The Metro quickly proved popular with buyers, and during the early part of its production life it was the best selling mini-car in the UK, before being eclipsed by the updated Ford Fiesta. Its clever interior design made it spacious considering its dimensions, and Hydragas compensation gave surprisingly good ride and handling. Its updated A+ series 1.0 and 1.3L OHV engines hardly represented the cutting edge in performance, but they were strong on economy.
A major TV advertising campaign was created by the London agency, Leo Burnett which came up with the headline "a British car to beat the world". The advert also featured the similar-sized Fiat 127, Renault 5, Volkswagen Polo and Datsun Cherry as "foreign invaders" and the voiceover spoke of the Metro’s ability to "send the foreigners back where they belong".
The Metro range was expanded in 1982 to include the Vanden Plas and MG versions. The Vanden Plas featured higher levels of luxury and equipment, while the slightly more powerful MG Metro 1.3 sold as a sports model (0-60 mph in 10.1 seconds, top speed 105 mph). The Vanden Plas variant received the same MG engine from 1984 onwards (with the exception of the VP Automatic, which retained the 63 bhp (47 kW) 1275 cc unit). The luxury fittings marking out the Metro Vanden Plas took the form of a radio-cassette player, electric front windows, an improved instrument panel with tachometer, and a variety of optional extras such as trip computer, leather trim, remote boot release, and front fog lamps.
The changes between the MG engine and the standard 1.3 were relatively minor, with modified cylinder head and altered cam profile being the major contributors to a modest increase in BHP. Soon afterwards, the MG Metro Turbo variant was released with a quoted bhp of 93, 0-60 mph in 8.9 seconds, and top speed of 115 mph (185 km/h).
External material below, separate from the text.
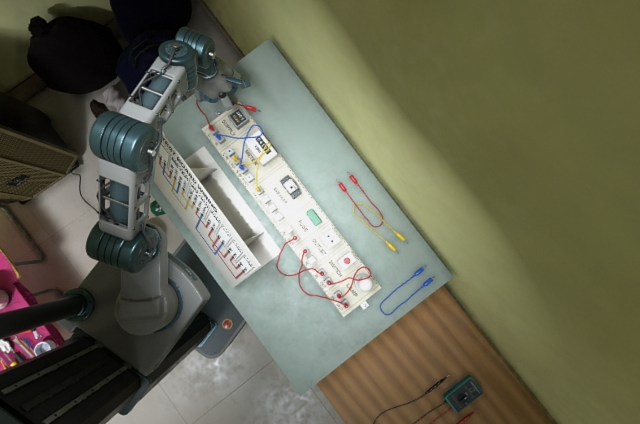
This model had a great many modifications over the normally aspirated MG model. Aside from the turbocharger and exhaust system itself, and what was (at the time) a relatively sophisticated boost delivery and control system, the MG Turbo variant incorporated stiffer suspension (purportedly with engineering input from Lotus), including a rear anti-rollbar plus uprated crankshaft and uprated gearbox.
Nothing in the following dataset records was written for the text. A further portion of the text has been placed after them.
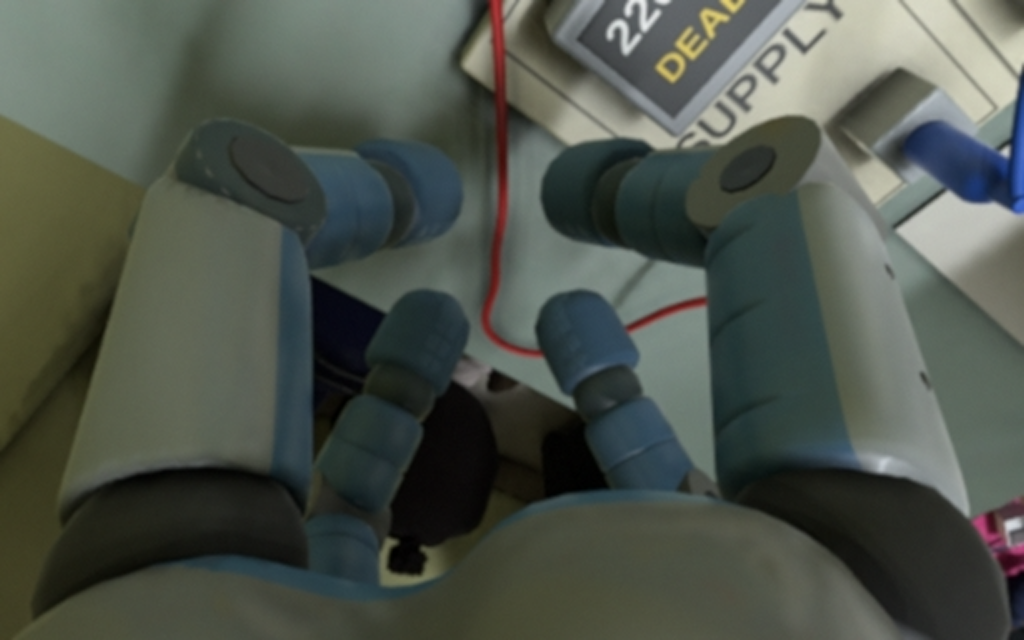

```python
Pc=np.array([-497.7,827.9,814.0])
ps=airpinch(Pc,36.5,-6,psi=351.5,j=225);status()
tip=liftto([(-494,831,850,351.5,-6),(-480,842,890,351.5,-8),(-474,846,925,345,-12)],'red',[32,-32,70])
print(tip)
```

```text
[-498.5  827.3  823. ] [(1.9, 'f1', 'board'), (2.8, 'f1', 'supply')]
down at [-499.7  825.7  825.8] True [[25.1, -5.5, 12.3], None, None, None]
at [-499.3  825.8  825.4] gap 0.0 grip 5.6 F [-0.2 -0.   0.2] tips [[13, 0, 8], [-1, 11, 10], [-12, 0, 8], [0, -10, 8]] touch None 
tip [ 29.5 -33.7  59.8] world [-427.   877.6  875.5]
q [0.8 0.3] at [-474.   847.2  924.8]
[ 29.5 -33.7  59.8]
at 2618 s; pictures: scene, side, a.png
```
Both MG variants were given a "sporty" interior with red seat belts, red carpets and a sports-style steering wheel. The later MG variants were emblazoned with the MG logo both inside and out, which only served to fuel claims of badge engineering from some of the more steadfast MG enthusiasts. Others believed that this sentiment was unfounded, particularly in the case of the turbo variant, due to the undeniably increased performance and handling when compared to the non-MG models. Indeed, at the time of its release, the MG Metro was the first in a succession of modern cars which heralded a spirited return of the MG marque after several years’ absence of new MGs.
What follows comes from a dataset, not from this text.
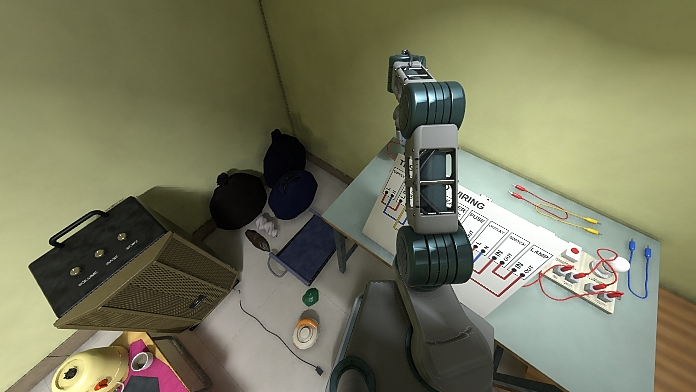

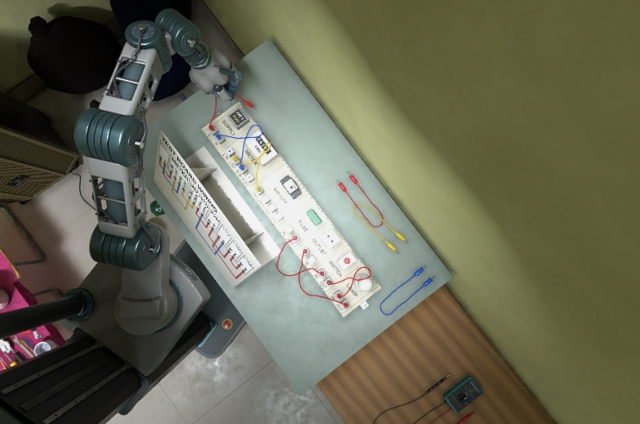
A mild facelift during 1985 saw some minor styling modifications to the Metro’s front end, wider suspension subframes, along with a new dashboard design and the long-awaited 5-door version. This gave it a competitive edge over three-door only rivals like the Ford Fiesta and Volkswagen Polo, while guiding the Metro in the directions of the Peugeot 205, Fiat Uno, Seat Ibiza and Opel Corsa/Vauxhall Nova, all of which were available with five doors by this time.
A rear spoiler reduced drag coefficient to increase the Metro’s already good fuel economy.
From 1990 until its demise in 1994, the Metro was sold only as a Rover.
Although the new Rover 200 (introduced in 1995 and smaller than previous 200 models) had originally been designed as a replacement for the Metro, it was not marketed as such after its launch. A direct replacement in the supermini class did not arrive until 2004 with the CityRover. The Rover 100 was finally cancelled in 1998, ironically being out-lived (by two years) by the original Mini it was meant to replace.